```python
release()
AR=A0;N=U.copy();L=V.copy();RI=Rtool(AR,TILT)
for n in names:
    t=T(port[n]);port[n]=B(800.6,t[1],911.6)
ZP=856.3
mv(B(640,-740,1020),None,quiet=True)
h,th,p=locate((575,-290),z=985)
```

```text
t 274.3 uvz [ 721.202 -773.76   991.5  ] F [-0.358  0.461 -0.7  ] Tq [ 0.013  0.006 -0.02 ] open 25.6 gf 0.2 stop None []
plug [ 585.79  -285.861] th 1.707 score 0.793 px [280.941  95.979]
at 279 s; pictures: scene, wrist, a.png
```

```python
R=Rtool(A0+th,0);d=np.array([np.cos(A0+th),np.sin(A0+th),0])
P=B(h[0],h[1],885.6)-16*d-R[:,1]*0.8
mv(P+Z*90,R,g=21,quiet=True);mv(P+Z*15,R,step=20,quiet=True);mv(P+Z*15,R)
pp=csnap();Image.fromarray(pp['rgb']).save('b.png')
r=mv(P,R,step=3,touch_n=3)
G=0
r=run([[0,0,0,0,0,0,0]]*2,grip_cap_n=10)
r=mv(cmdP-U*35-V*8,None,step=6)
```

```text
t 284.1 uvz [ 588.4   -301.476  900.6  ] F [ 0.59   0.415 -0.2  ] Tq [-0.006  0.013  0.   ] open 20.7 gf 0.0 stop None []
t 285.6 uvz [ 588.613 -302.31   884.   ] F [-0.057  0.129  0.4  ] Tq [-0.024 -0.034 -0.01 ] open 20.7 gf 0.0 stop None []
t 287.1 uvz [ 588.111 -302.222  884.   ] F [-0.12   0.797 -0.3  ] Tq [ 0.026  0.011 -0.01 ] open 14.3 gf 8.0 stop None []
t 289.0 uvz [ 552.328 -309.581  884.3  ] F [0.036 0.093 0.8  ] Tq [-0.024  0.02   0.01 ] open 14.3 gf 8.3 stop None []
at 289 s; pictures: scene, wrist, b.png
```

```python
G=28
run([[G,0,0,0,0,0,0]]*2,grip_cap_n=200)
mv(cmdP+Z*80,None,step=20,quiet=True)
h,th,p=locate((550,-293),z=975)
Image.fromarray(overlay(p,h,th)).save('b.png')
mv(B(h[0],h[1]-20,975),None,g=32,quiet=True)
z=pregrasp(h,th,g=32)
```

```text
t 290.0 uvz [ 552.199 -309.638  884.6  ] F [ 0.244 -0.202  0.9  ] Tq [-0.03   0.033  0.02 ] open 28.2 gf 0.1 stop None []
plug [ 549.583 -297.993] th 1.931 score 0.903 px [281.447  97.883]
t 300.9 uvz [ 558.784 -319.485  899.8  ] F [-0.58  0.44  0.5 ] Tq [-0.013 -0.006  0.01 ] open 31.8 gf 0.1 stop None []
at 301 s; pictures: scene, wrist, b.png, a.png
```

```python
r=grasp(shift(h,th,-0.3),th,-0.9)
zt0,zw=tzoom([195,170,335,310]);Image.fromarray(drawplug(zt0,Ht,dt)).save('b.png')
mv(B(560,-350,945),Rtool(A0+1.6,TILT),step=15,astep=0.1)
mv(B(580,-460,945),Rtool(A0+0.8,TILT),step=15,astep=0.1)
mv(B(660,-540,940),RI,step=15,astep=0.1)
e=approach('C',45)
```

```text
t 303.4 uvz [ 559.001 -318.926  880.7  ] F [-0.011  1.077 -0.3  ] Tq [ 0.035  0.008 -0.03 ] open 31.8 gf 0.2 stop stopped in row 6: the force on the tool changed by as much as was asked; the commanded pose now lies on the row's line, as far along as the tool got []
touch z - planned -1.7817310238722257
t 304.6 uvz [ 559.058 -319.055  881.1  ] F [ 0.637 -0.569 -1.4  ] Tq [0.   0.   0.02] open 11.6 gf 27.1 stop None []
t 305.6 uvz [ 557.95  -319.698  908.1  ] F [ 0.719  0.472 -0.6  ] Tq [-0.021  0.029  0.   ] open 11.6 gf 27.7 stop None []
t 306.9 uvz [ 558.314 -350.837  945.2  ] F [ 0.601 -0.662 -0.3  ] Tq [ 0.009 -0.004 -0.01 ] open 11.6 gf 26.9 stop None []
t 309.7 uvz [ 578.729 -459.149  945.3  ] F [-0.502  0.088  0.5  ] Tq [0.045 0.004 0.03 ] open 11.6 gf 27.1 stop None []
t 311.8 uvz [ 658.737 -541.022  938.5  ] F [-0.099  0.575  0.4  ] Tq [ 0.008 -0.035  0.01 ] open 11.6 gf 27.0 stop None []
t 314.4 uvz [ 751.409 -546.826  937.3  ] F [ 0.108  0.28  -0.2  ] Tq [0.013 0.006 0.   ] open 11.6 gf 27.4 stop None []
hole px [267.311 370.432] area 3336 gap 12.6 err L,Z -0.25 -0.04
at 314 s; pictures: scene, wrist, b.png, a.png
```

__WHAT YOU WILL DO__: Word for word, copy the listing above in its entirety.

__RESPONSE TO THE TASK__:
```python
release()
AR=A0;N=U.copy();L=V.copy();RI=Rtool(AR,TILT)
for n in names:
    t=T(port[n]);port[n]=B(800.6,t[1],911.6)
ZP=856.3
mv(B(640,-740,1020),None,quiet=True)
h,th,p=locate((575,-290),z=985)
```

```text
t 274.3 uvz [ 721.202 -773.76   991.5  ] F [-0.358  0.461 -0.7  ] Tq [ 0.013  0.006 -0.02 ] open 25.6 gf 0.2 stop None []
plug [ 585.79  -285.861] th 1.707 score 0.793 px [280.941  95.979]
at 279 s; pictures: scene, wrist, a.png
```

```python
R=Rtool(A0+th,0);d=np.array([np.cos(A0+th),np.sin(A0+th),0])
P=B(h[0],h[1],885.6)-16*d-R[:,1]*0.8
mv(P+Z*90,R,g=21,quiet=True);mv(P+Z*15,R,step=20,quiet=True);mv(P+Z*15,R)
pp=csnap();Image.fromarray(pp['rgb']).save('b.png')
r=mv(P,R,step=3,touch_n=3)
G=0
r=run([[0,0,0,0,0,0,0]]*2,grip_cap_n=10)
r=mv(cmdP-U*35-V*8,None,step=6)
```

```text
t 284.1 uvz [ 588.4   -301.476  900.6  ] F [ 0.59   0.415 -0.2  ] Tq [-0.006  0.013  0.   ] open 20.7 gf 0.0 stop None []
t 285.6 uvz [ 588.613 -302.31   884.   ] F [-0.057  0.129  0.4  ] Tq [-0.024 -0.034 -0.01 ] open 20.7 gf 0.0 stop None []
t 287.1 uvz [ 588.111 -302.222  884.   ] F [-0.12   0.797 -0.3  ] Tq [ 0.026  0.011 -0.01 ] open 14.3 gf 8.0 stop None []
t 289.0 uvz [ 552.328 -309.581  884.3  ] F [0.036 0.093 0.8  ] Tq [-0.024  0.02   0.01 ] open 14.3 gf 8.3 stop None []
at 289 s; pictures: scene, wrist, b.png
```

```python
G=28
run([[G,0,0,0,0,0,0]]*2,grip_cap_n=200)
mv(cmdP+Z*80,None,step=20,quiet=True)
h,th,p=locate((550,-293),z=975)
Image.fromarray(overlay(p,h,th)).save('b.png')
mv(B(h[0],h[1]-20,975),None,g=32,quiet=True)
z=pregrasp(h,th,g=32)
```

```text
t 290.0 uvz [ 552.199 -309.638  884.6  ] F [ 0.244 -0.202  0.9  ] Tq [-0.03   0.033  0.02 ] open 28.2 gf 0.1 stop None []
plug [ 549.583 -297.993] th 1.931 score 0.903 px [281.447  97.883]
t 300.9 uvz [ 558.784 -319.485  899.8  ] F [-0.58  0.44  0.5 ] Tq [-0.013 -0.006  0.01 ] open 31.8 gf 0.1 stop None []
at 301 s; pictures: scene, wrist, b.png, a.png
```

```python
r=grasp(shift(h,th,-0.3),th,-0.9)
zt0,zw=tzoom([195,170,335,310]);Image.fromarray(drawplug(zt0,Ht,dt)).save('b.png')
mv(B(560,-350,945),Rtool(A0+1.6,TILT),step=15,astep=0.1)
mv(B(580,-460,945),Rtool(A0+0.8,TILT),step=15,astep=0.1)
mv(B(660,-540,940),RI,step=15,astep=0.1)
e=approach('C',45)
```

```text
t 303.4 uvz [ 559.001 -318.926  880.7  ] F [-0.011  1.077 -0.3  ] Tq [ 0.035  0.008 -0.03 ] open 31.8 gf 0.2 stop stopped in row 6: the force on the tool changed by as much as was asked; the commanded pose now lies on the row's line, as far along as the tool got []
touch z - planned -1.7817310238722257
t 304.6 uvz [ 559.058 -319.055  881.1  ] F [ 0.637 -0.569 -1.4  ] Tq [0.   0.   0.02] open 11.6 gf 27.1 stop None []
t 305.6 uvz [ 557.95  -319.698  908.1  ] F [ 0.719  0.472 -0.6  ] Tq [-0.021  0.029  0.   ] open 11.6 gf 27.7 stop None []
t 306.9 uvz [ 558.314 -350.837  945.2  ] F [ 0.601 -0.662 -0.3  ] Tq [ 0.009 -0.004 -0.01 ] open 11.6 gf 26.9 stop None []
t 309.7 uvz [ 578.729 -459.149  945.3  ] F [-0.502  0.088  0.5  ] Tq [0.045 0.004 0.03 ] open 11.6 gf 27.1 stop None []
t 311.8 uvz [ 658.737 -541.022  938.5  ] F [-0.099  0.575  0.4  ] Tq [ 0.008 -0.035  0.01 ] open 11.6 gf 27.0 stop None []
t 314.4 uvz [ 751.409 -546.826  937.3  ] F [ 0.108  0.28  -0.2  ] Tq [0.013 0.006 0.   ] open 11.6 gf 27.4 stop None []
hole px [267.311 370.432] area 3336 gap 12.6 err L,Z -0.25 -0.04
at 314 s; pictures: scene, wrist, b.png, a.png
```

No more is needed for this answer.